Interessanterweise, ob das allgemein öfter und statistisch nachweislich ist, weiß ich nicht, kenne ich allerdings bis auf eine Ausnahme nur Frauen, die sich entsprechend und ohne ggf. leichten Zwang durch das Sozialamt, engagieren. Mein Bruder, der „Kronprinz“, hat sich auch weitgehend gedrückt, nur seinen Anteil für das allernötigste wieZahnarzt, gezahlt. In Summe wenige Hundert Euros, kaum der Rede wert, wenn man auf seine 3 Autos, 1 davon Hobby!, für 2 Erw. plus Teenies, schaut. Sie war es ihm schlicht nicht wert! Bin gespannt, ob sich seine Kids das zum Vorbild nehmen, wenn es soweit kommt.
Im Grunde ist das immer noch ein Teil der Diskriminierung, aus dem vorherigen Jahrhunderten. Man kann froh sein, dass jetzt die Vergewaltigung in der Ehe strafbar ist, trotz dem Veto von Friedrich Merz in der Abstimmung Bundestagsabtag 1997.
Schwarzarbeit muss strikter verfolg werden. Meine Haushaltshilfe ist von Anfang an versichert gewesen und hat einen Minijob.
Und ja, die Sozial- und Rentensysteme brauchen mehr Zahler - nämlich alle!
Seit einigen Jahren ist es möglich, per freiwilliger Zusatzabgabe ins Rentensystem einzuzahlen, aber viele wissen das wohl nicht.
Diese " Minijobs" sind ein einziger Besch... unbedarfter Arbeitnehmer.
Im ersten Moment toll, weil nur pauschal 40 € Sozialabgaben, die der AG zu tragen hat. Dass man dadurch aber KEINERLEI Leistungsanspruch, weder bei der RV noch bei der AV ansammelt, daran denken die wenigsten.
Danke CDU CDU!
C. Behringer
Der Mindestlohn wurde nicht unter einem SPD-Kanzler eingeführt.
Es muss genauso Qualifikation, Tätigkeit, Entwicklung u.v. allem Leistung honoriert werden. Frauen waren leider immer benachteiligt, sie waren daheim.
Das was SPD macht ist ein Überbieten in Wohltaten und d Versuch sich Wählerstimmen vom Rande zu sichern.
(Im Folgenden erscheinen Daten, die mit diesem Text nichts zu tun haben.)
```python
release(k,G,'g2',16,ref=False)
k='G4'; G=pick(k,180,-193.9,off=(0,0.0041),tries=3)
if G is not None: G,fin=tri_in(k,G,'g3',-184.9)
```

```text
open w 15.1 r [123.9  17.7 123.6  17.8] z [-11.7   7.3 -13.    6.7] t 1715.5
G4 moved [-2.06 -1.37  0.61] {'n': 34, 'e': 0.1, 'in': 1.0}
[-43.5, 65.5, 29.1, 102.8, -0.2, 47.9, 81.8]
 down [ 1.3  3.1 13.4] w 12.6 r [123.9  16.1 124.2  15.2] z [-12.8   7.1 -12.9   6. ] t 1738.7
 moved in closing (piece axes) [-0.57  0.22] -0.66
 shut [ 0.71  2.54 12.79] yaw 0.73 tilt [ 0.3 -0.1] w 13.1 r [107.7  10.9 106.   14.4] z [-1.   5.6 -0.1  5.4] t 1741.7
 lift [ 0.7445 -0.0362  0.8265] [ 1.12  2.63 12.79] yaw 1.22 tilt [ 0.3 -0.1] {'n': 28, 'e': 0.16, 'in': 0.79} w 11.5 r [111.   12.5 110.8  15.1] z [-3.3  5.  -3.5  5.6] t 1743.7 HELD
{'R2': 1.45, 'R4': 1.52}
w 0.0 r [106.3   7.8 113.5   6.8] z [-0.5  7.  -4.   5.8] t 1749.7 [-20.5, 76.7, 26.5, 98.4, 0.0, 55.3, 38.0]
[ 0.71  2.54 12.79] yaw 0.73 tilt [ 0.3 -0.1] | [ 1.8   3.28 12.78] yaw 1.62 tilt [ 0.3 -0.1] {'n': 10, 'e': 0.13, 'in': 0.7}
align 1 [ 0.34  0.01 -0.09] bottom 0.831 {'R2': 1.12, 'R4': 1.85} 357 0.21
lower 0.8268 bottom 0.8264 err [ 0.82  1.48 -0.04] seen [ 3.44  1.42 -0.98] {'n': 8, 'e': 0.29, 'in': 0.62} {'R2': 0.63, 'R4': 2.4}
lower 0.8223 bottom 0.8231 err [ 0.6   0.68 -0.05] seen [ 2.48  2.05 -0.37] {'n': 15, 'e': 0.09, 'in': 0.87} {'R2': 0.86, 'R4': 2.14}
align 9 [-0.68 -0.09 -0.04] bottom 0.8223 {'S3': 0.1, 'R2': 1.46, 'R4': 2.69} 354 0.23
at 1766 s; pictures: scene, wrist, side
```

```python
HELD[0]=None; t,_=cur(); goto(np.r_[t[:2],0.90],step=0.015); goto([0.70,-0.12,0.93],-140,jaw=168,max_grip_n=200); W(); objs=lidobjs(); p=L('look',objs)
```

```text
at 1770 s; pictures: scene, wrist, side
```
Meine Mutter hat keine 600 € Rente. zum Glück hat sie eine kleine Wittwenrente von meinem Vater aber sie hat auch Kinder die sich kümmern. Das fehlt hier! Sie hat sich aufgeopfert - und was ist der Dank?
Und Kinder bekamen schon immer Kindergeld oder nach der Trennung Unterhalt. Zeiten wurden auf Rente angerechnet. Das System war jeweils zu seiner Zeit gut! Und bevor Sie so schön auf CDU/CSU schimpfen. bei all den Beschlüssen war die SPD mit an Bord!
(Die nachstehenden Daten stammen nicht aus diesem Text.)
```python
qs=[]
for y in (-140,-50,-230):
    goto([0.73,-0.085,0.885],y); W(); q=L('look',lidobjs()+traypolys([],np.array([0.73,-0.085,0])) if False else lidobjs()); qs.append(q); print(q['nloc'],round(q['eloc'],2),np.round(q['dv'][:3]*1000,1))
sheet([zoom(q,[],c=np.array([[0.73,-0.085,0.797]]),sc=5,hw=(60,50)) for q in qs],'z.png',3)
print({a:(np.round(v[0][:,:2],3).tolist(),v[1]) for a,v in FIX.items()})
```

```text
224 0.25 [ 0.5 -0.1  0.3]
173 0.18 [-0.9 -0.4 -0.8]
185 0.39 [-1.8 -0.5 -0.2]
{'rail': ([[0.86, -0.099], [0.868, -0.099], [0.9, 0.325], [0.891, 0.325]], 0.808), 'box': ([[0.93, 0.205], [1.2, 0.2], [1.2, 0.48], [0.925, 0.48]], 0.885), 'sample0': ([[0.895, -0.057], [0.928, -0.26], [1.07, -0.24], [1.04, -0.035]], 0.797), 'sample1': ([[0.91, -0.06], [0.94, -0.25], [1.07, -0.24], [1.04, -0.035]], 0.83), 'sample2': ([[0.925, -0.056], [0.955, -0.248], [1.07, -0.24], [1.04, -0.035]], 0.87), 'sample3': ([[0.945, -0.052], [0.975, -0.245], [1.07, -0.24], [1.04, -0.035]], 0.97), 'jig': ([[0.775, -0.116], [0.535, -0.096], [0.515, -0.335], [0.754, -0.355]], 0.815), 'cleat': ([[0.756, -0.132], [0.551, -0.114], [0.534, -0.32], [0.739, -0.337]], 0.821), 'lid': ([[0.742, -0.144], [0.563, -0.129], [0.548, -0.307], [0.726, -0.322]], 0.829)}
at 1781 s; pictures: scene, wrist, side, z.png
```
Mich bedrückt der Lebensumstand der Dame sehr!
Mich bedrückt das Verhalten des Sohnes!
Aber welche "Gesetzmäßigkeit" sagt, das diese nicht auch vernünftig bezahlt werden? Ein Unterbietungswettkampf wie von CDU/CSU/FDP vorgeschlagen zwischen Niedriglohnempfänger und Bürgergeldempfänger nützt der guten Dame NICHTS.